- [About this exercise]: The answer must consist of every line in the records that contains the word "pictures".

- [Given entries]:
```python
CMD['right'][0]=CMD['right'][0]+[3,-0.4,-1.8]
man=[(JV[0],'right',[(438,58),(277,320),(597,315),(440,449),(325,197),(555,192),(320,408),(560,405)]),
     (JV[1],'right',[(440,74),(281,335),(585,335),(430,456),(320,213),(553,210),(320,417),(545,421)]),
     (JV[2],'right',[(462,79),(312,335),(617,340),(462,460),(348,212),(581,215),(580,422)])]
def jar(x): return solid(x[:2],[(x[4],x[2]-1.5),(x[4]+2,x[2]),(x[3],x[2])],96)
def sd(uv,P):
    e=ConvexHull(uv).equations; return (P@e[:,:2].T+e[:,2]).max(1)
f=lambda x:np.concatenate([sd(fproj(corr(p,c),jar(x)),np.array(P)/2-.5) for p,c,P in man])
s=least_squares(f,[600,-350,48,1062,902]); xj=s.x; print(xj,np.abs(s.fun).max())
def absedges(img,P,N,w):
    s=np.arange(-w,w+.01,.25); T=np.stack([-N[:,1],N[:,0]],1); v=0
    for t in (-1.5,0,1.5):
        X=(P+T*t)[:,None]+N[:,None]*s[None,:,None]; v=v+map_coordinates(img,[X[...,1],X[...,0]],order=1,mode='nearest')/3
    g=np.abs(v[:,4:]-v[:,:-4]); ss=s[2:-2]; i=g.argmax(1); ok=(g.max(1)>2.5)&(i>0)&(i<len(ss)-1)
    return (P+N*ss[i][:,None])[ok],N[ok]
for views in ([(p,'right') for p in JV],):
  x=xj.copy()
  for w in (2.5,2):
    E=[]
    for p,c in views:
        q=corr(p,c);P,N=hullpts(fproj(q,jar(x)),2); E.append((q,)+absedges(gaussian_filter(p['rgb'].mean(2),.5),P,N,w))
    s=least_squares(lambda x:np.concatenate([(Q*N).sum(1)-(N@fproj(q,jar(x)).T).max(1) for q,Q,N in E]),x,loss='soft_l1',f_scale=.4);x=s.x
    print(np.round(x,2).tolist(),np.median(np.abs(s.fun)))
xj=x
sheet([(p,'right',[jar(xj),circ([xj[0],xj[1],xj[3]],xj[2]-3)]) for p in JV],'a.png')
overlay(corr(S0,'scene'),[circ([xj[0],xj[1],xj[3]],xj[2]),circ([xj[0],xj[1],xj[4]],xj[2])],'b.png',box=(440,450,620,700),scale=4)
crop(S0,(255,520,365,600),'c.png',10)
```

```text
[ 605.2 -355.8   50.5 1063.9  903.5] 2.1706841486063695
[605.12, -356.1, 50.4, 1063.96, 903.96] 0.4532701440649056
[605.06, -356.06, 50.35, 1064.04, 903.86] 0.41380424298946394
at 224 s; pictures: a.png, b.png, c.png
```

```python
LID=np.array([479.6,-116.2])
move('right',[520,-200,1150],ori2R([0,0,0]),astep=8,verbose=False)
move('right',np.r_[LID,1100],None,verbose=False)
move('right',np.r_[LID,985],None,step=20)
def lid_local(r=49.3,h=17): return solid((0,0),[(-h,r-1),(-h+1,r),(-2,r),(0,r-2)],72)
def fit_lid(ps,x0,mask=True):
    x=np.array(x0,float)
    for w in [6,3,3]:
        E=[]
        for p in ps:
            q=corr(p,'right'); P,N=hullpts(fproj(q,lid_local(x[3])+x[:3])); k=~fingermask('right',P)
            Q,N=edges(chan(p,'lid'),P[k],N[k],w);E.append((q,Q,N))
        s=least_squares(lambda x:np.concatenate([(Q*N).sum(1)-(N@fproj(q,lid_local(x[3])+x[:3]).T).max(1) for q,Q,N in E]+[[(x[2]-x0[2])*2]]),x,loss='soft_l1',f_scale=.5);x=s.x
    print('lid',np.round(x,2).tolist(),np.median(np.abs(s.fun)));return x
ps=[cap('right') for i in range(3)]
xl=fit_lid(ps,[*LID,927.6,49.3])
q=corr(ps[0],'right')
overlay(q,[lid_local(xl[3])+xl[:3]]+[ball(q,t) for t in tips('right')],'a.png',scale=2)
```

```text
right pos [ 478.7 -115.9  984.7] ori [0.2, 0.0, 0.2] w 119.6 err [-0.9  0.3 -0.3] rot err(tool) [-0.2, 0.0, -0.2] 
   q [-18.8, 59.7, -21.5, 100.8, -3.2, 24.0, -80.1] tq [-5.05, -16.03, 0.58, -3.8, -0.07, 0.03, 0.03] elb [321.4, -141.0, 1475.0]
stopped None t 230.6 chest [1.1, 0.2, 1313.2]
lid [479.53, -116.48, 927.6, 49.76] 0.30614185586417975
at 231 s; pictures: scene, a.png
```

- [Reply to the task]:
at 224 s; pictures: a.png, b.png, c.png
at 231 s; pictures: scene, a.png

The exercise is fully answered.